By Dr Othieno Joseph
A vet checking up a calf in Nakuru. [Boniface Thuku, Standard]

Most farmers normally have good intentions when venturing out, but for various reasons, they make some blunders. Here are some:

Buying the Wrong Starter Stock

This is especially common for first time dairy farmers. If you are not careful, you can start off on the wrong footing by acquiring an animal whose traits don’t resonate with your dairy farming goals.

Most farmers will jump into dairy-farming without much thought or planning.

Good planning will ensure you get the best breed for your region. A good breed is one that will survive in the local climatic conditions, can produce maximally with the available feeds and is resistant to endemic diseases.

To get this right, you need the help of an agricultural extension officer, a vet or livestock production expert. These experts are better placed to understand the previous records of the animal you are buying to postulate on its future productivity.

Poor Animal Husbandry

Many farmers assume that once they buy a good breed, it is automatic that it will perform well. That is far from the truth. Even with the best breed in town if it is not given good animal husbandry, forget about the high milk yields. Animal husbandry defines how the animal is taken care off on the farm.

It doesn’t make economic sense to invest a lot of money in buying a pedigree dairy animal without a plan on how to take care of it. If you are buying a Holstein be prepared to work hard to get it enough feeds, ensure no tick moves near it and take precaution that it doesn’t suffer mastitis.

Good animal husbandry ensures you are in touch with what is going on in the farm regularly, if not daily.

It also means that you have a herd health programme that works to protect the health of the animal and this means vaccinations, deworming and dipping or spraying.

Best practice also entails ensuring that the animal has adequate feeds that are balanced. Good husbandry means you aren’t a telephone farmer who will entrust your valued animals to a farm hand.

Not having the market in mind?

The biggest mistake potential dairy keepers make is starting the venture without factoring in the market.

“Who are you producing the milk for?” should be a major question you ask yourself before you commit your cash in a dairy project. The Kenya livestock products market is unpredictable and you need to factor in that reality as you plan.

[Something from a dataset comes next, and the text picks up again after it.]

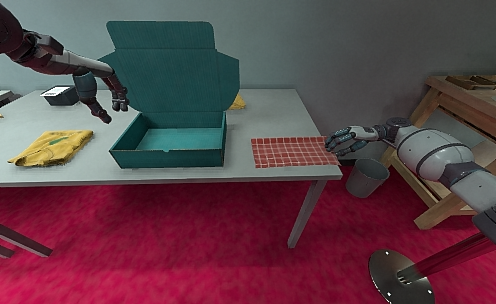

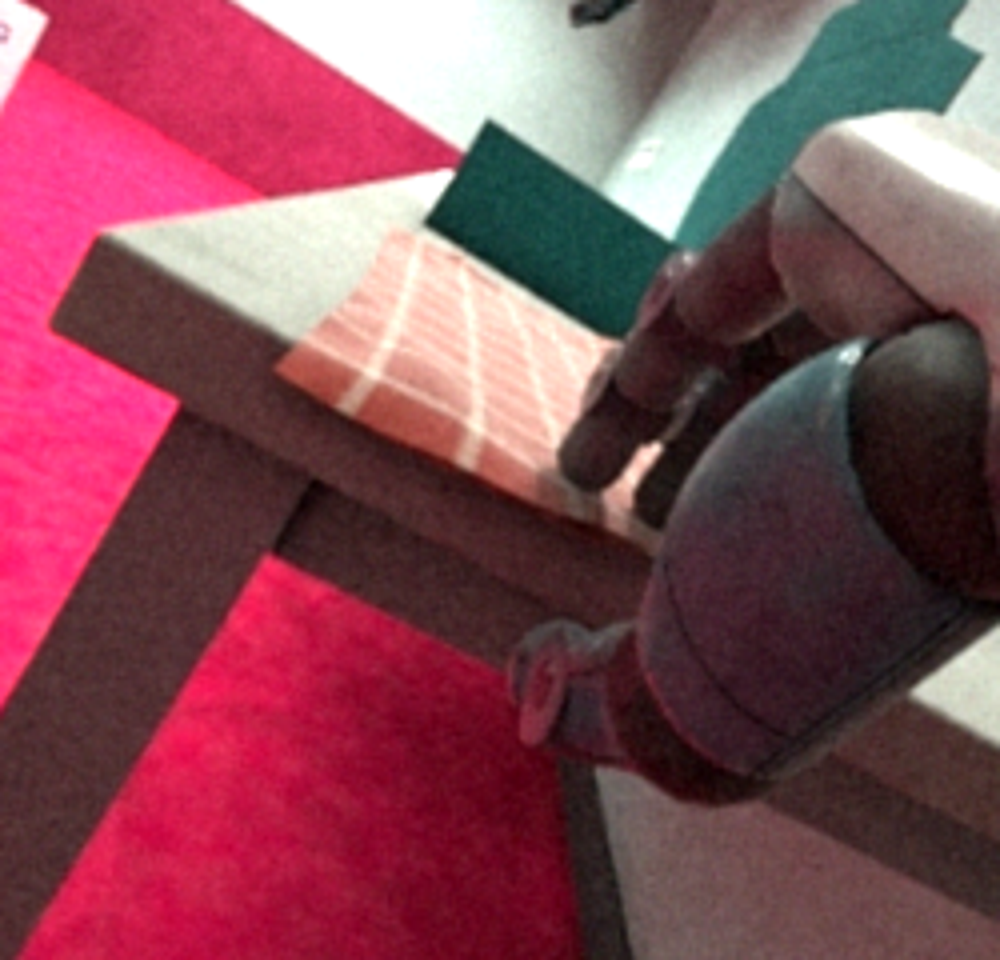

I am sure you have seen the many times eggs or milk flood markets and farmers are forced to sell at throw away prices. 

As a wise farmer, you need to be aware of the market needs and preferences.

Value addition of the produce can be a good strategy to get more money or to preserve the product until a time of good prices.

Not keeping any records

Keeping all the records about the animal and the other farm practices is a simple routine many farmers ignore. For that reason, many of them cannot tell whether they are making profits or losses.

Good records act as a thermometer for your farming enterprise and will enable you make informed decisions. 

Your veterinary doctor can assist you come up with simple records that can be used by even farmhands.

‘Vet Phobia’

In my practice life, a good number of farmers will call a vet when a disease has advanced and it is too late. Even for conditions like difficult birth, farmers wait for far too long before calling for professional help.

When a problem arises, they fast try everything, when it fails they call a quack and when he messes, then the vet is called. The vet charges may not compare with the harm done when diseases aren’t handled in time.